Le calvaire en surplomb des sentiers, le silence d’une salle à manger quand la servante annonce une visite, enfin des églises de stuc où refouler ses passions: les images se bousculent en notre esprit quand la conversation vient à rouler sur le catholicisme au siècle de Balzac. Un livre met à bas ces idées reçues. Ce n’est pas la diatribe qui l’anime, non plus que la nostalgie, mais le souci de dire le vrai d’une façon tranquille, scientifique et fraternelle.
Guillaume Cuchet, professeur d’histoire contemporaine à l’Université Paris-Est Créteil, en est l’auteur. Une histoire du sentiment religieux au XIXeme siècle (Le Cerf, 422 p. 24 €) se présente sous la forme de portraits, de tableaux sociologiques, et fait entrevoir un monde en mouvement, dynamique, original, à cent lieues des clichés de sacristies sentant le renfermé, l’encensoir et le mystère des ciboires.
Connaissez-vous Jean Reynaud (1806-1863) ? Théologien qui fut l’ami d’Hippolyte Carnot, le bonhomme a notamment rédigé Considérations sur l’esprit de la Gaule, qui suscita la vogue des études druidiques. « Il y plaidait pour un retour des Français aux intuitions fondamentales de leur religion nationale, écrit Guillaume Cuchet, par-delà cet accident de l’histoire qu’avait été le catholicisme romain et, détail significatif, il appelait de ses vœux le retour à la crémation, par opposition à l’ « odieuse et désolée religion des cimetières » qui montait dans la société contemporaine. » On n’imagine pas le succès considérable de ce livre : 4500 volumes vendus en quatre ans, cela peut paraître modeste, mais pour un texte ambitieux, complexe, hétérodoxe, il frise le bestseller.
« Exception dans un océan de conformisme» direz-vous peut-être… Eh bien non. Voici Alphonse Gratry (1805-1872). «Pour lui, souligne Guillaume Cuchet, le vrai danger, du point de vue intellectuel, n’était pas le scepticisme en matière religieuse ( ce que les théologiens romains appelaient alors « l’indifférentisme ») ou la critique rationnelle du christianisme, mais le scepticisme philosophique. « Le monde manque encore plus de raison que de religion », avait-il coutume de dire après Fénelon, un de ses auteurs favoris.» Certes, Alphonse a contribué à la restauration de l’Oratoire de France, sous le nom d’Oratoire de l’Immaculée conception, ce qui n’est pas vraiment notre paroisse. Mais que dire du libéral Henri Perreyve, du mystique Charles Gay, du génial Hugo lui-même? Avec leurs doctrines, leurs projets, leurs tocades, ils appartenaient, tout autant que le pape, au monde catholique de leur temps.

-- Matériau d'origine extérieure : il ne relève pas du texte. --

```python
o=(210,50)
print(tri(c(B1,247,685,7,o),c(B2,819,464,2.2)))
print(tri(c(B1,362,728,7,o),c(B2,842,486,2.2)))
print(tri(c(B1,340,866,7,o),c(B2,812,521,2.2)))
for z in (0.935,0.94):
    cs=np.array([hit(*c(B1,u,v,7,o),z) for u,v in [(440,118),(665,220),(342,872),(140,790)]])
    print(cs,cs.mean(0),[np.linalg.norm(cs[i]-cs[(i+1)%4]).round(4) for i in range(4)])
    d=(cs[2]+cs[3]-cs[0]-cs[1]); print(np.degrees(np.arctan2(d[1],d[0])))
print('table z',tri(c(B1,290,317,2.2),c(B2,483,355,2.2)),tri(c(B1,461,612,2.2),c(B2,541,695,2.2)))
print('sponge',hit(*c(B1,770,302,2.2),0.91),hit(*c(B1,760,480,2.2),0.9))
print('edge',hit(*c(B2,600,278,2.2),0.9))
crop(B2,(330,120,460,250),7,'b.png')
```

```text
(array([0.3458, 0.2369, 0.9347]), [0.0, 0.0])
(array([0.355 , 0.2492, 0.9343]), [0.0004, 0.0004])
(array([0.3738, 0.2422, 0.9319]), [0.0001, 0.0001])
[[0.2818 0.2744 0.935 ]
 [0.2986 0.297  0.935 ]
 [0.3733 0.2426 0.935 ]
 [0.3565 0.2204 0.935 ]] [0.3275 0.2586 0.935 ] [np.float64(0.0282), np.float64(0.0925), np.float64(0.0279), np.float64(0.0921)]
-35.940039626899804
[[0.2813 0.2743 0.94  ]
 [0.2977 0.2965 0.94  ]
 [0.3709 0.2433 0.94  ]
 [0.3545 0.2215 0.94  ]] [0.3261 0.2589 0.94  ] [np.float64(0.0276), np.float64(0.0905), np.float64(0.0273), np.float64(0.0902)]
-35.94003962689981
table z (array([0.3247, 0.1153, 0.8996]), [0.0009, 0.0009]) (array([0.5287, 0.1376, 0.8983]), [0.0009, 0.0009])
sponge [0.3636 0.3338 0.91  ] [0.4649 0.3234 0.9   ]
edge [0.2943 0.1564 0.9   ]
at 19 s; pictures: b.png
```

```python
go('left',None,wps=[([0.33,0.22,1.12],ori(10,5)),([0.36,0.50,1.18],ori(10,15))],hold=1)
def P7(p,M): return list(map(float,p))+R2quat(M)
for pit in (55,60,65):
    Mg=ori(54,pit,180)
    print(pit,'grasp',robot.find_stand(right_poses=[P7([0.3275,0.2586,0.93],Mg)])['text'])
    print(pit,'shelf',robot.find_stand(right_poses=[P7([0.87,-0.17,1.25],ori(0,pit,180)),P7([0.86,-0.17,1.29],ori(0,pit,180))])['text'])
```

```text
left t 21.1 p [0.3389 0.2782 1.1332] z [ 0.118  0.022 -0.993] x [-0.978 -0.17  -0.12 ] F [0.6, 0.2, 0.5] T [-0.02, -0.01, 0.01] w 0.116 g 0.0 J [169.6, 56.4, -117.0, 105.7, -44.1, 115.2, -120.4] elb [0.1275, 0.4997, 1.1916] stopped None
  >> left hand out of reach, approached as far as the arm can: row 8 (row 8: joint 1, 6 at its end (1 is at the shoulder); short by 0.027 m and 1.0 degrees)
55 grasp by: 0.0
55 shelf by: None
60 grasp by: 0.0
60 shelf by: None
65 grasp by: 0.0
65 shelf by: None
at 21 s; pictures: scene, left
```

Guillaume Cuchet passe en revue, c’est l’autre aspect captivant de son ouvrage, les bouleversements théologiques et spirituels du dix-neuvième siècle. Il accorde au purgatoire, puisqu’il en est le spécialiste, une place de choix, fait connaître l’étonnante première vague néo-bouddhiste qui sévit chez nous (bien avant la vogue du thé vert), il s’attarde enfin sur le passage, essentiel, du petit au grand nombre des élus dans le discours catholique. « A bien des égards, les années 1850 représentent la meilleure décennie du siècle pour l’Église, explique l’historien. Elle bénéficie du soutien du régime en place et d’un mouvement très large de retour à la religion qui a frappé les contemporains. Or, les bonnes conjonctures- du moins celles qui sont ressenties comme telles- sont généralement plus favorables aux ouvertures que les mauvaises. L’Église y est davantage portée à envisager les choses de manière positive et à faire des concessions au monde moderne. »
En lisant cette analyse, comment ne pas s’interroger sur les pratiques des catholiques de notre époque en France ? « Un vaste sujet, qui mérite plus et mieux que trois lignes dans un blog », estimerez-vous sans doute- et vous aurez bien raison.
Refermons la parenthèse, mais répétons le conseil : au mépris des idées reçues, lisez le nouveau livre de Guillaume Cuchet : les chemins de Rome, parfois, méritent le détour.